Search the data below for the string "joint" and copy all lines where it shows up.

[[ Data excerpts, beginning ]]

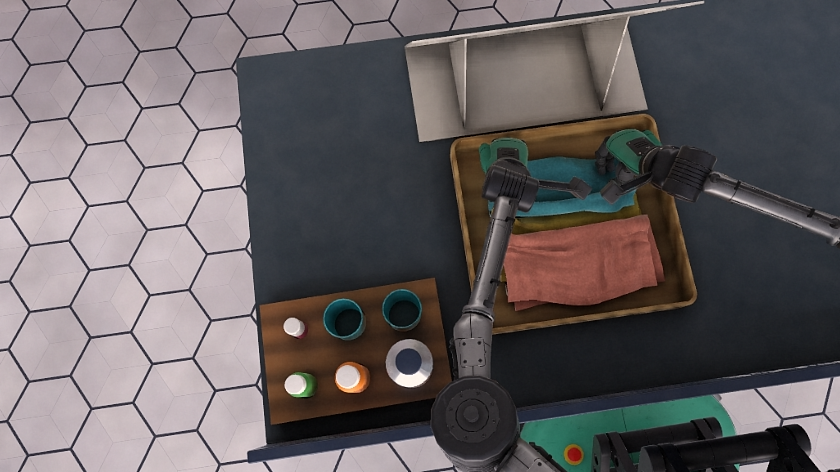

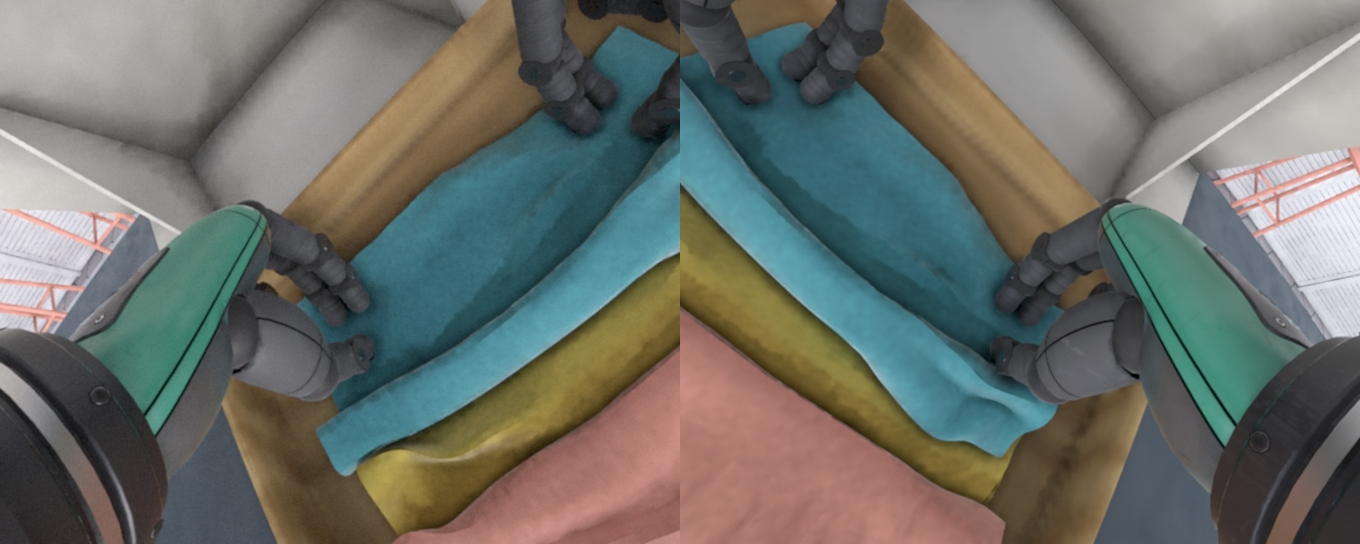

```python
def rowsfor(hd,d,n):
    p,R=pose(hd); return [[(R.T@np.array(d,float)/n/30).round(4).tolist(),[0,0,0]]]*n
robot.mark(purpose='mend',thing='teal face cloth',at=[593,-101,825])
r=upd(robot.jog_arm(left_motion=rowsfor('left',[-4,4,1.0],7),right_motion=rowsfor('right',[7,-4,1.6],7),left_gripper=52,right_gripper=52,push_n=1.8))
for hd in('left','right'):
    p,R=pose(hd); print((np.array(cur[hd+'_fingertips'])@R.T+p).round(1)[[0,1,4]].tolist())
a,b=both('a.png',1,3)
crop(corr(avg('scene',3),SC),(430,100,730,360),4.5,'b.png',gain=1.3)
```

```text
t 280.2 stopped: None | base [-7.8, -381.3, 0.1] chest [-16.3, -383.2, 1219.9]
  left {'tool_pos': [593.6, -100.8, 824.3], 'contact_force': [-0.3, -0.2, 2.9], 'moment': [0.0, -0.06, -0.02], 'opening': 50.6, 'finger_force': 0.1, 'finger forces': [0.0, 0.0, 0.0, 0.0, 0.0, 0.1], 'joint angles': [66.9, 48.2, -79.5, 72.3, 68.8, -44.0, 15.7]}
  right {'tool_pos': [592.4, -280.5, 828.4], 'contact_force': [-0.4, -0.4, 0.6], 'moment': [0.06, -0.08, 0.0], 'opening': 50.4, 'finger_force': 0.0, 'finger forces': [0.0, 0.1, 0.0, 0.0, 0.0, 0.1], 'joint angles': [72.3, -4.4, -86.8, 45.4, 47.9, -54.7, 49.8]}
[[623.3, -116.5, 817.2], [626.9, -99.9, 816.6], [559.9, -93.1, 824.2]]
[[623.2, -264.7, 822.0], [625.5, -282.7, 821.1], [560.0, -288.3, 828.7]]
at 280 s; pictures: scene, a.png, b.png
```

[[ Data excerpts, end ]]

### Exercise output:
  left {'tool_pos': [593.6, -100.8, 824.3], 'contact_force': [-0.3, -0.2, 2.9], 'moment': [0.0, -0.06, -0.02], 'opening': 50.6, 'finger_force': 0.1, 'finger forces': [0.0, 0.0, 0.0, 0.0, 0.0, 0.1], 'joint angles': [66.9, 48.2, -79.5, 72.3, 68.8, -44.0, 15.7]}
  right {'tool_pos': [592.4, -280.5, 828.4], 'contact_force': [-0.4, -0.4, 0.6], 'moment': [0.06, -0.08, 0.0], 'opening': 50.4, 'finger_force': 0.0, 'finger forces': [0.0, 0.1, 0.0, 0.0, 0.0, 0.1], 'joint angles': [72.3, -4.4, -86.8, 45.4, 47.9, -54.7, 49.8]}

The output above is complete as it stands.